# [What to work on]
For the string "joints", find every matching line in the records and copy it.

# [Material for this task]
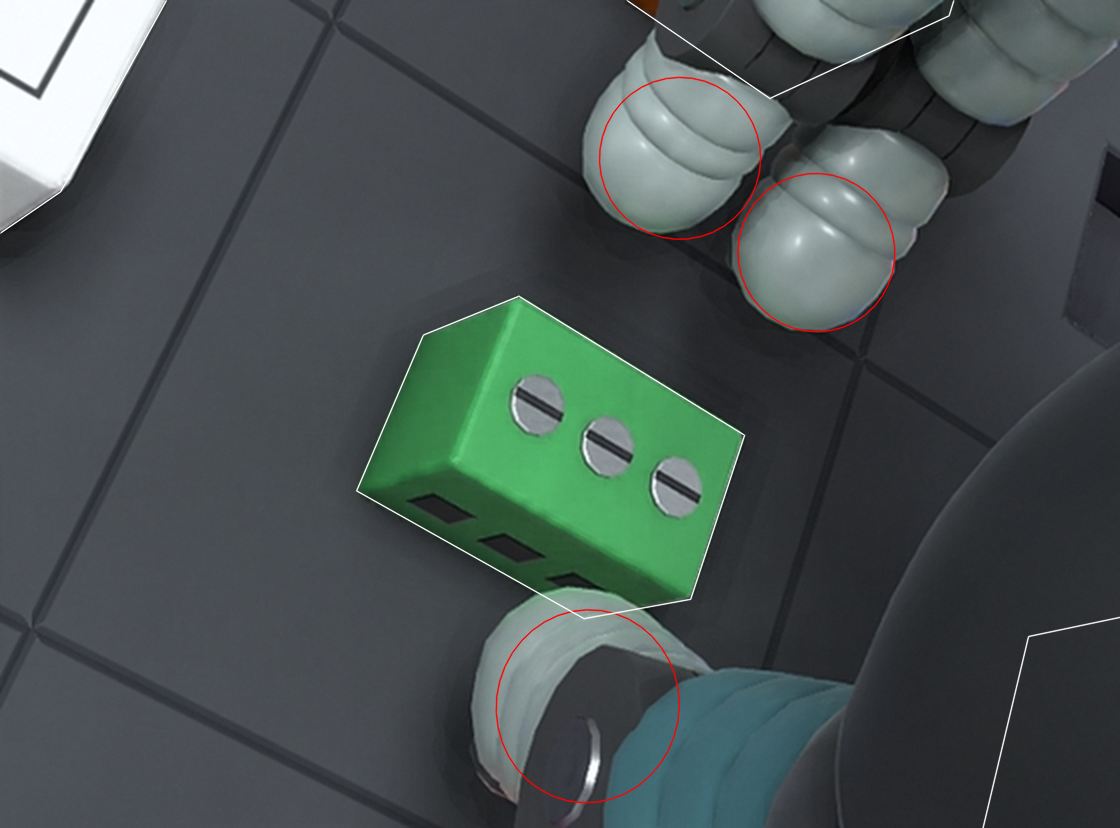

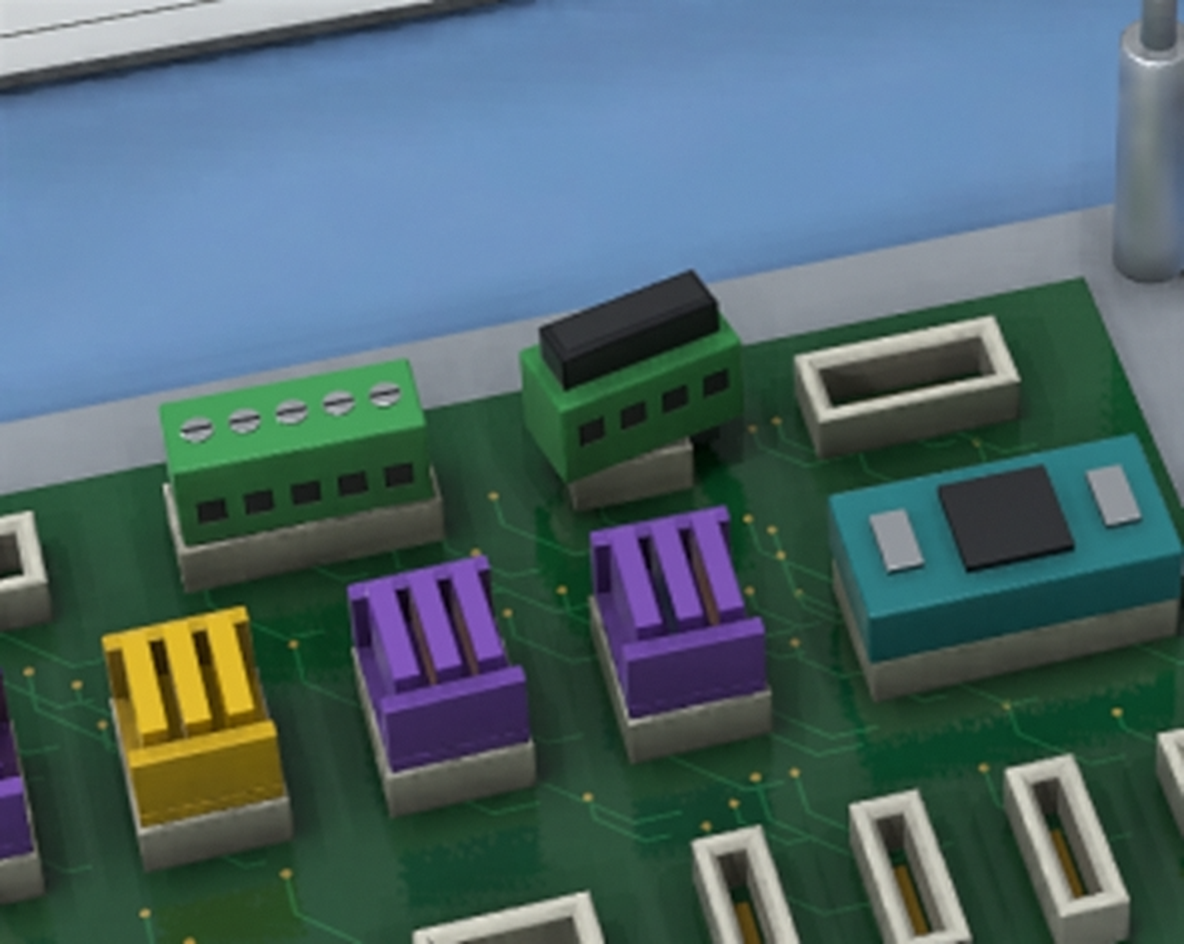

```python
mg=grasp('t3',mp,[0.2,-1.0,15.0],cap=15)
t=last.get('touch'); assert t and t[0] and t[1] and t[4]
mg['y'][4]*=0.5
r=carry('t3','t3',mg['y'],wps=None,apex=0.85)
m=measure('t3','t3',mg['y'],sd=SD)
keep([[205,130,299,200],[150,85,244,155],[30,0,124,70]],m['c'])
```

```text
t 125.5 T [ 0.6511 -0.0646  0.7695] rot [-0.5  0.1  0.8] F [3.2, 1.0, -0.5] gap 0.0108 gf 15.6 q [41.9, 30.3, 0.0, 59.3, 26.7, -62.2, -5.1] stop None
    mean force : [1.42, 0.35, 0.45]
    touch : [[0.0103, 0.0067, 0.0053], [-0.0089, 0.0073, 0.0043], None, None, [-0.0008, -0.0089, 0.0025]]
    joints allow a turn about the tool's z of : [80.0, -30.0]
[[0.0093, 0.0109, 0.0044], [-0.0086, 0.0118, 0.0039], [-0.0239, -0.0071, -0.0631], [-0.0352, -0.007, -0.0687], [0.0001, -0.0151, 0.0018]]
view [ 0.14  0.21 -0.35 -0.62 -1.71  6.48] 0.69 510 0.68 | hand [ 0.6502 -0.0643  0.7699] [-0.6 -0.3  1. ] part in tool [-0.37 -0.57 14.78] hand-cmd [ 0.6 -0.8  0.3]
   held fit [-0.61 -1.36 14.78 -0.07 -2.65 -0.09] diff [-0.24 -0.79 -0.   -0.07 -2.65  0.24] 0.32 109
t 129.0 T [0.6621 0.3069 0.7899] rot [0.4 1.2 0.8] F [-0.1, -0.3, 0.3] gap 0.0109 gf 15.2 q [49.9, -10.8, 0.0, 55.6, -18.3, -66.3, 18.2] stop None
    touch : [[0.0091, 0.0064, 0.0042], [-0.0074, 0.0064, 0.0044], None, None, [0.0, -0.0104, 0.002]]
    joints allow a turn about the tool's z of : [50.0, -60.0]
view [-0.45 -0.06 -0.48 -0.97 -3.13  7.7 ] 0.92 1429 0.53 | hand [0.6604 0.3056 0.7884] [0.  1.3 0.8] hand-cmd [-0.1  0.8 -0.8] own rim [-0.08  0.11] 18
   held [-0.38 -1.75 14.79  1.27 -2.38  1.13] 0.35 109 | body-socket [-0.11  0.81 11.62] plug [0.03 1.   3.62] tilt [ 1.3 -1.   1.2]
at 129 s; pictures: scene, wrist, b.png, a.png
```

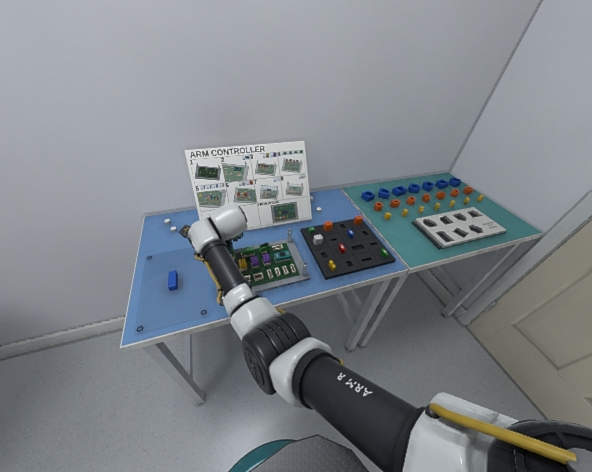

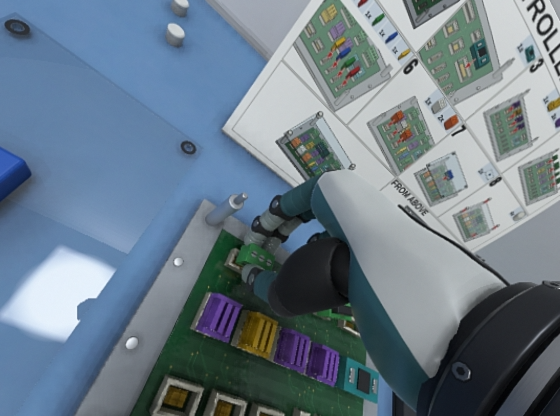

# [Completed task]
    joints allow a turn about the tool's z of : [80.0, -30.0]
    joints allow a turn about the tool's z of : [50.0, -60.0]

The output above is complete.